Highlighting Ho-Chunk Language Learners: John Lee

By Kaili Berg

     Language is history, language is life, and language is the cultural health of the Ho-Chunk Nation. Fewer than 30 first language or eminent speakers are left.

     John Lee, Ho-Chunk Tribal Member, has been learning the Ho-Chunk language ever since he was a child. He was born in Maryland, and later moved to Wisconsin and grew up in the City of Tomah.

     “My Choka, Orval Greendeer, had a language camp. I remember going to one of the camps where he was teaching language. I also heard the language going to feasts, but I did not really speak any of the language, Lee said. “It really motivated me to want to learn and understand the people who were speaking it.”

     Lee said when he was in high school he had a job at the Drop In Center, located in Tomah. Lee remembers when Gordon Thunder came by and went over a bunch of words with the youth who attended.
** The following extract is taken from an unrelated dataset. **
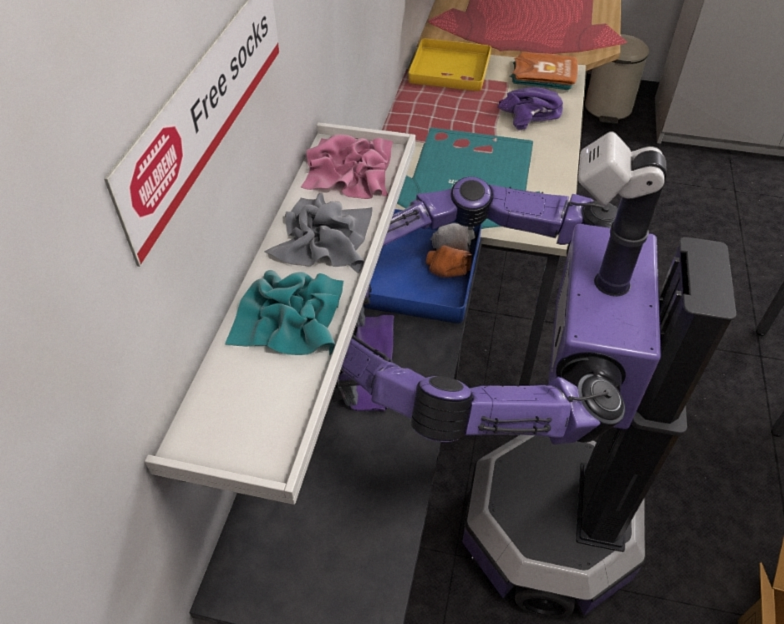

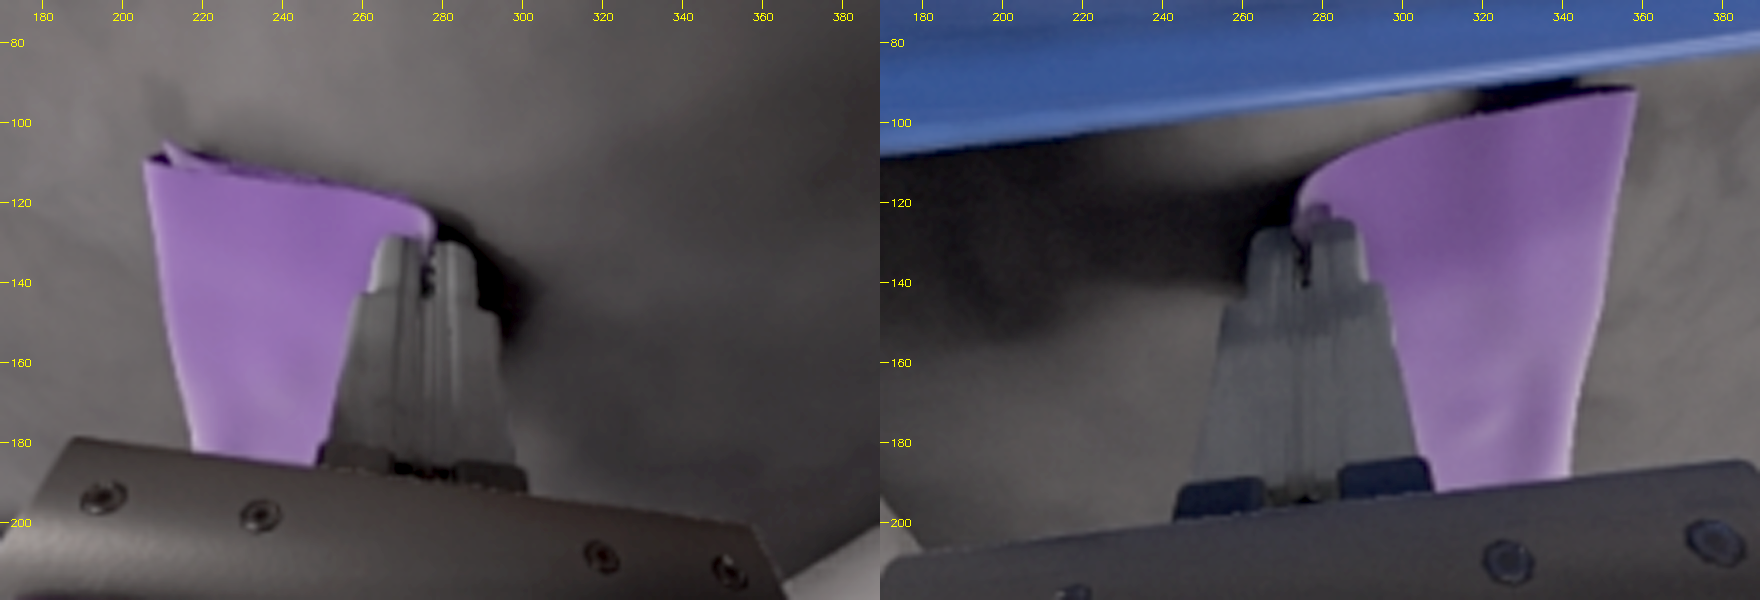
Lee became curious and during his freshman year of high school, the school offered language classes after school that he attended.

     To Lee, language is important to him because it is sacred to him.

     “Ho-Chunk means Sacred Voice, and it’s hard to imagine being Ho-Chunk without knowing it,” said Lee.

     Lee said after taking high school language classes, he went to college in Madison. He met Cecil Garvin and Henning Garvin who gave a class there. He got a copy of Cecil's textbook and started going through it on his own.

     “It’s been a lot of continual exposure in learning, rather than an immediate thing for me to learn.”

     One of Lee's challenges with learning the language was listening to fluent speakers. There are currently less than 30 eminent speakers left, and listening to them speak can be challenging for learners. Lee said that it is a challenge now, and a challenge for future generations.

     “If you want to learn the language, work at it every day, even if it is just a little bit each time,” said Lee.